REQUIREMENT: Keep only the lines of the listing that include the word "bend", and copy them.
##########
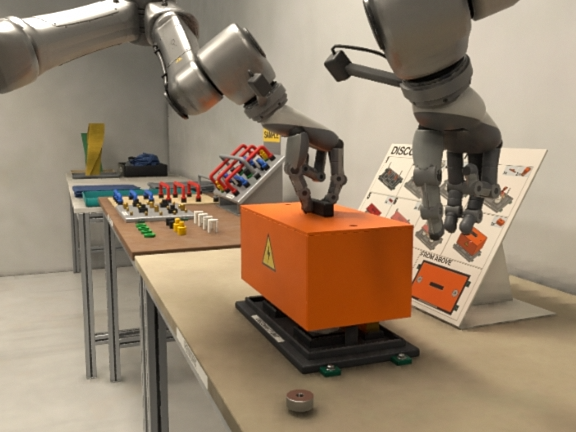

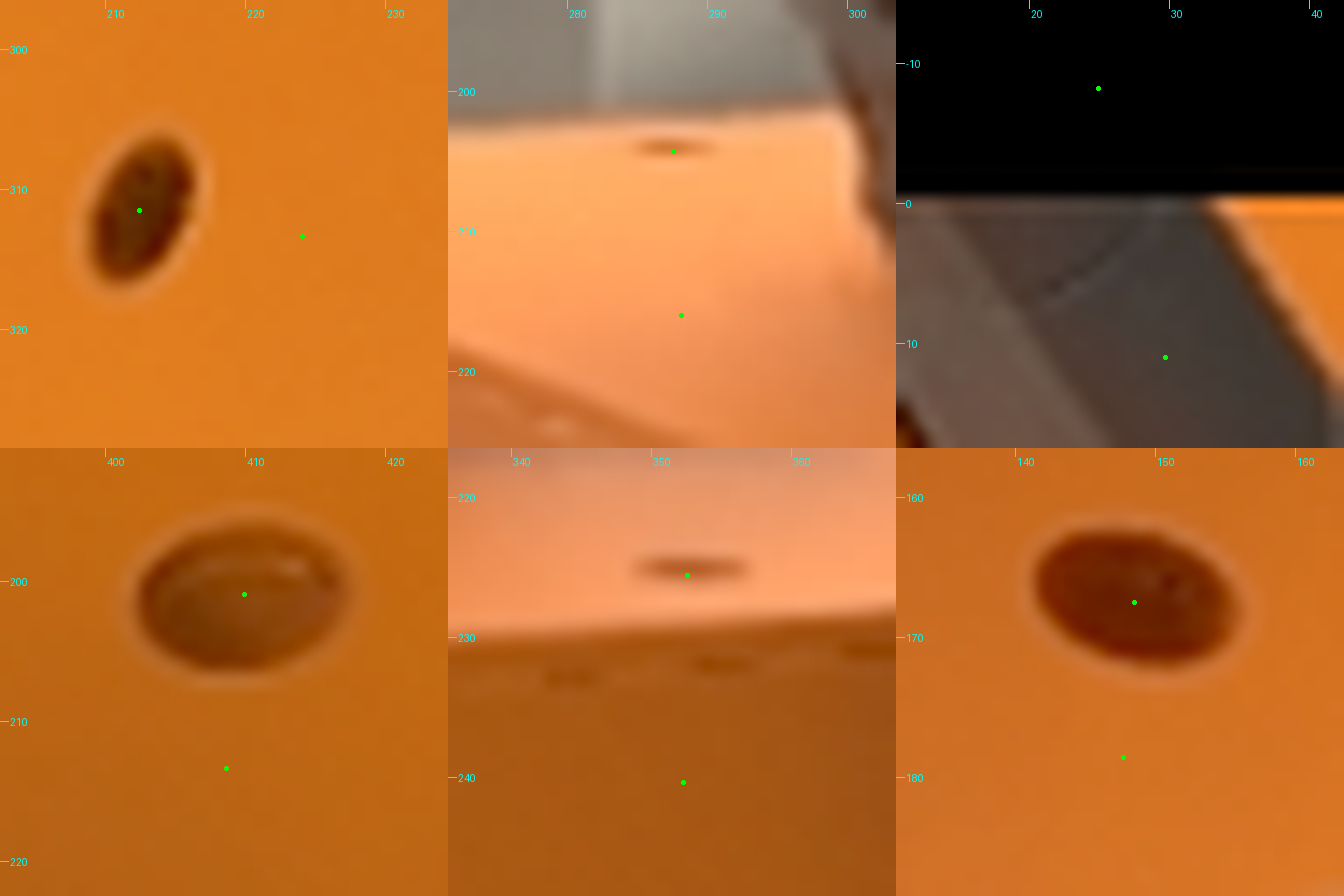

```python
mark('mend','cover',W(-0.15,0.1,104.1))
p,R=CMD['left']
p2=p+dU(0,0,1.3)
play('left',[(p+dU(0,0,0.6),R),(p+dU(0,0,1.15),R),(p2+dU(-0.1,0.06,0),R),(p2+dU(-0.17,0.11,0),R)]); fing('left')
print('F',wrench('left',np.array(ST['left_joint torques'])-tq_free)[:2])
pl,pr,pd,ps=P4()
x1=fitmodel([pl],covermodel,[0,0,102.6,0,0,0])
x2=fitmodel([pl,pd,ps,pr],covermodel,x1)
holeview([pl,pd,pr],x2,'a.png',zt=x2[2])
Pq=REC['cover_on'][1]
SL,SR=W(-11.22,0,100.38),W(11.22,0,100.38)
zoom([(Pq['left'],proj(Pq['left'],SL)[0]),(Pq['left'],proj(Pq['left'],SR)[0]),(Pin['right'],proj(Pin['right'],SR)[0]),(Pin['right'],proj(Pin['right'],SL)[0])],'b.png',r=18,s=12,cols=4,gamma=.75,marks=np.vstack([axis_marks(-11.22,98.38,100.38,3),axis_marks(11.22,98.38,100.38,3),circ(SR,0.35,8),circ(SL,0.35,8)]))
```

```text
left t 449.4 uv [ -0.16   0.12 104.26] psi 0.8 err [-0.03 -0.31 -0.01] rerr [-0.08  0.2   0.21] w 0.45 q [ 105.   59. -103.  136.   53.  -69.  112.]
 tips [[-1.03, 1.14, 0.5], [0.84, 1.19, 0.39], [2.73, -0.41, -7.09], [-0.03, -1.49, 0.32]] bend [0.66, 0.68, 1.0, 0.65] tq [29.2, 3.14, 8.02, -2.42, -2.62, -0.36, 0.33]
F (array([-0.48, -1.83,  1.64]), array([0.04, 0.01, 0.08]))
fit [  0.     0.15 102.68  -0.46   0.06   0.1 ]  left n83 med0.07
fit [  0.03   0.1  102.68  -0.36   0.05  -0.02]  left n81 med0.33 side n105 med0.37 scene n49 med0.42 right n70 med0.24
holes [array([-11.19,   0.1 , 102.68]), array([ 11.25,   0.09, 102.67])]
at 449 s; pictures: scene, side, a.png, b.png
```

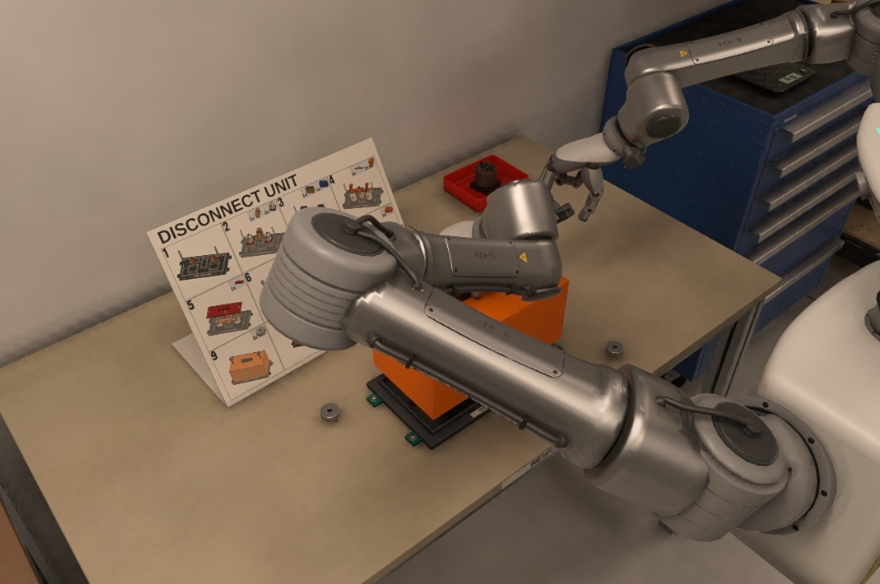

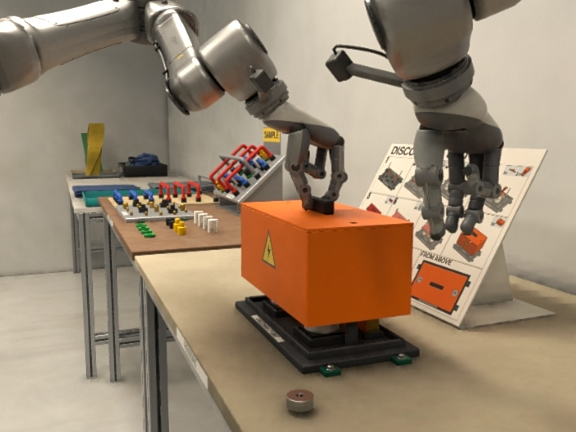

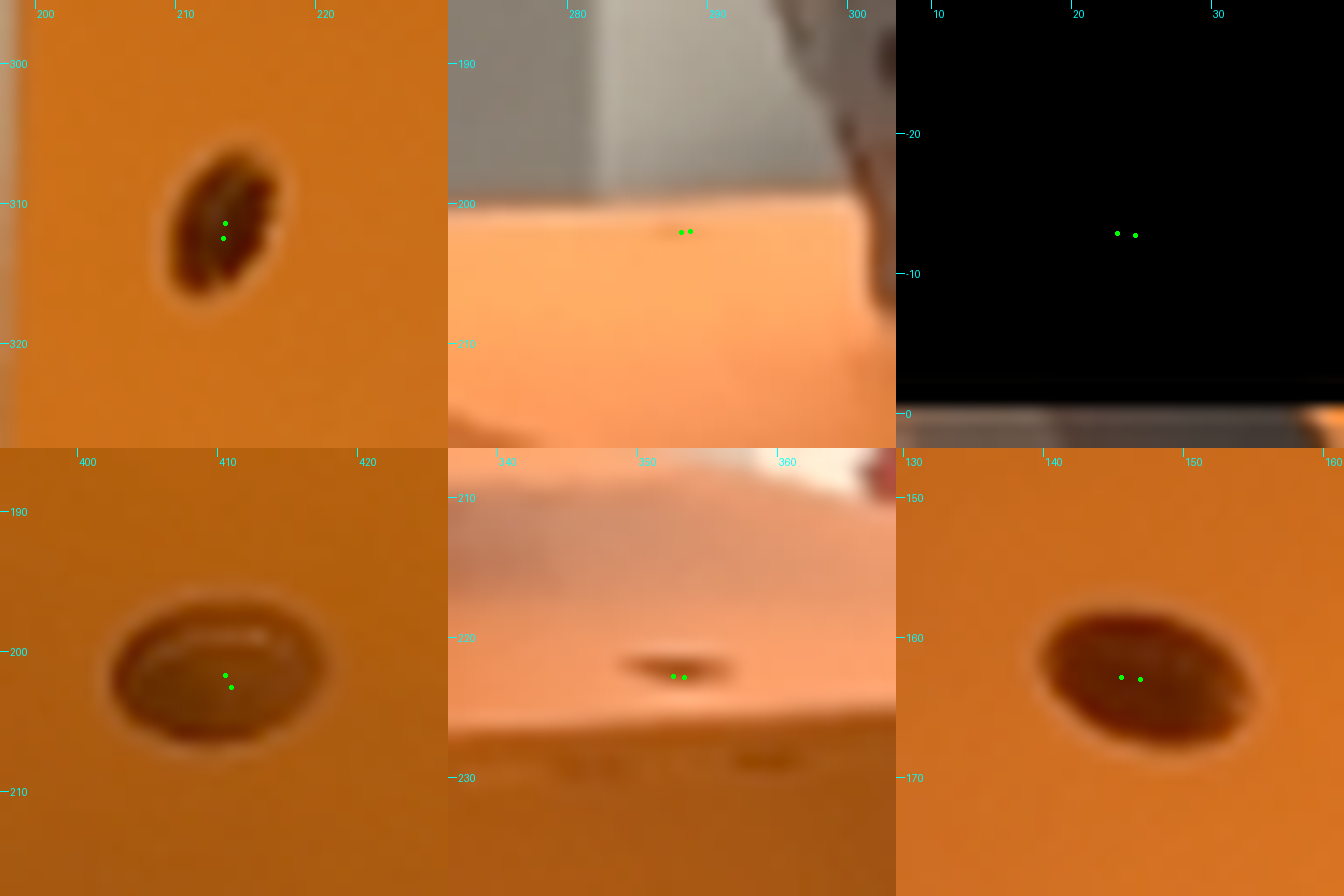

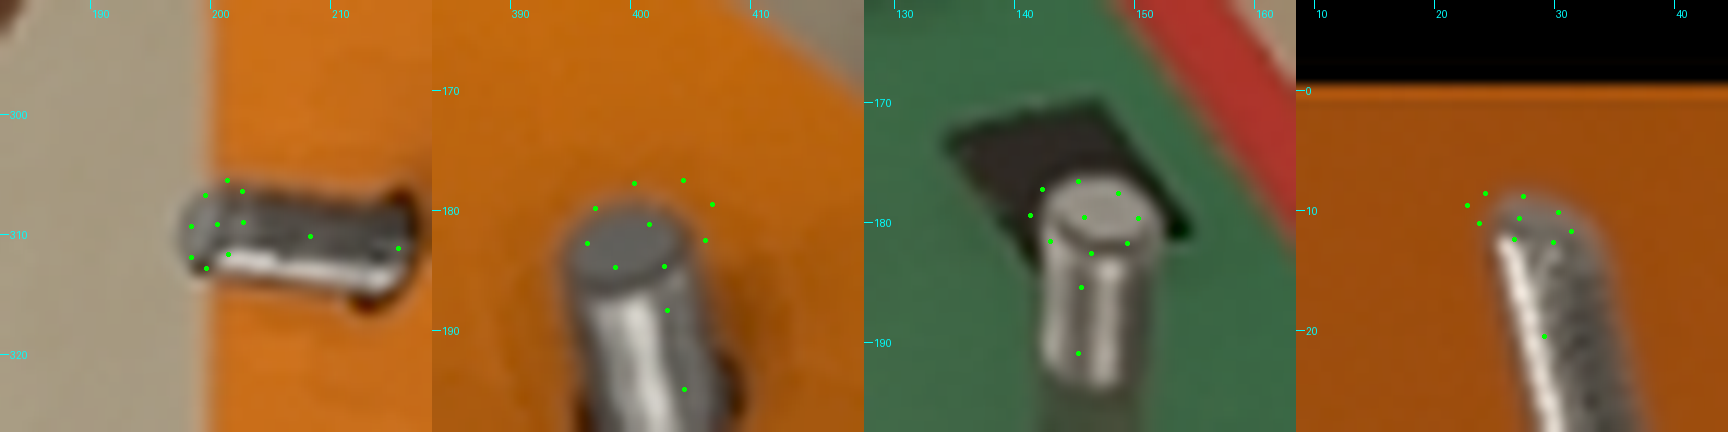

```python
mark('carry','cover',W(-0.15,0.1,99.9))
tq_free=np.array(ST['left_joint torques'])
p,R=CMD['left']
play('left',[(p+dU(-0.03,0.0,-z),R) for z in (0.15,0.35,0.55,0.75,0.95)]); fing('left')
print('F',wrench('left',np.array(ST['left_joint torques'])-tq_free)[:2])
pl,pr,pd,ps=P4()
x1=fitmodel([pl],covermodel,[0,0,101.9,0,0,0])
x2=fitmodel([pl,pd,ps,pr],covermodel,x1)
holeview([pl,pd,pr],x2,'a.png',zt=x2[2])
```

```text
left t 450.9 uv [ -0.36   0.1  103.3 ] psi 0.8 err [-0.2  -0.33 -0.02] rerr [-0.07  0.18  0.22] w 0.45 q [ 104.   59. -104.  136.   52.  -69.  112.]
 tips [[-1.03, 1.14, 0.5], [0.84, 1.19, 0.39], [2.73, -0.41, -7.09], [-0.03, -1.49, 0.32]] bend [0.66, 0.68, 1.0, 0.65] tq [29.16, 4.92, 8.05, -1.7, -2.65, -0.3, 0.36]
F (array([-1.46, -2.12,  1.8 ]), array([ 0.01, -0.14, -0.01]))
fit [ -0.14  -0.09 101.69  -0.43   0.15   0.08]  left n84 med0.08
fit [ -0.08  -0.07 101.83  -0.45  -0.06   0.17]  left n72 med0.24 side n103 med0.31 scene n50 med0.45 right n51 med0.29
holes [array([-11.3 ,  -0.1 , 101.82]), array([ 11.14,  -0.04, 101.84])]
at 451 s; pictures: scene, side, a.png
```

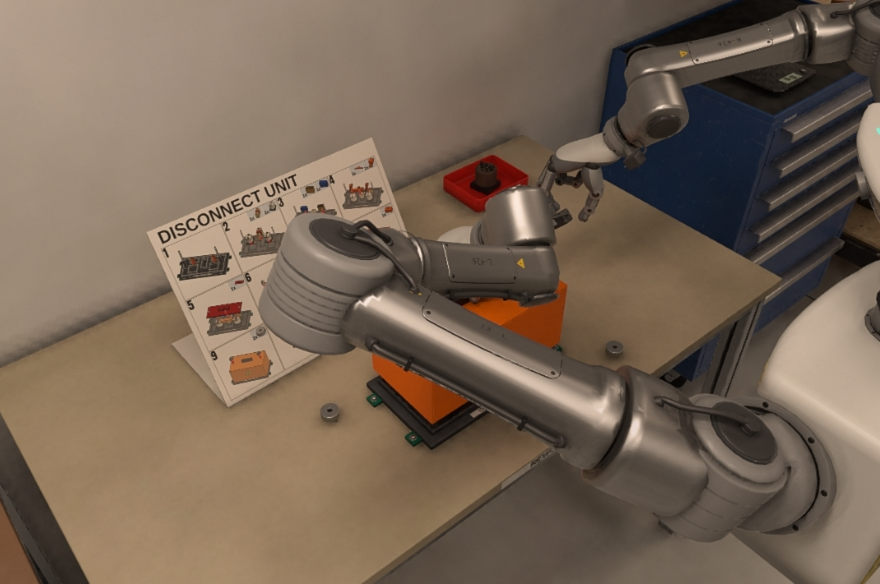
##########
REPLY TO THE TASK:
 tips [[-1.03, 1.14, 0.5], [0.84, 1.19, 0.39], [2.73, -0.41, -7.09], [-0.03, -1.49, 0.32]] bend [0.66, 0.68, 1.0, 0.65] tq [29.2, 3.14, 8.02, -2.42, -2.62, -0.36, 0.33]
 tips [[-1.03, 1.14, 0.5], [0.84, 1.19, 0.39], [2.73, -0.41, -7.09], [-0.03, -1.49, 0.32]] bend [0.66, 0.68, 1.0, 0.65] tq [29.16, 4.92, 8.05, -1.7, -2.65, -0.3, 0.36]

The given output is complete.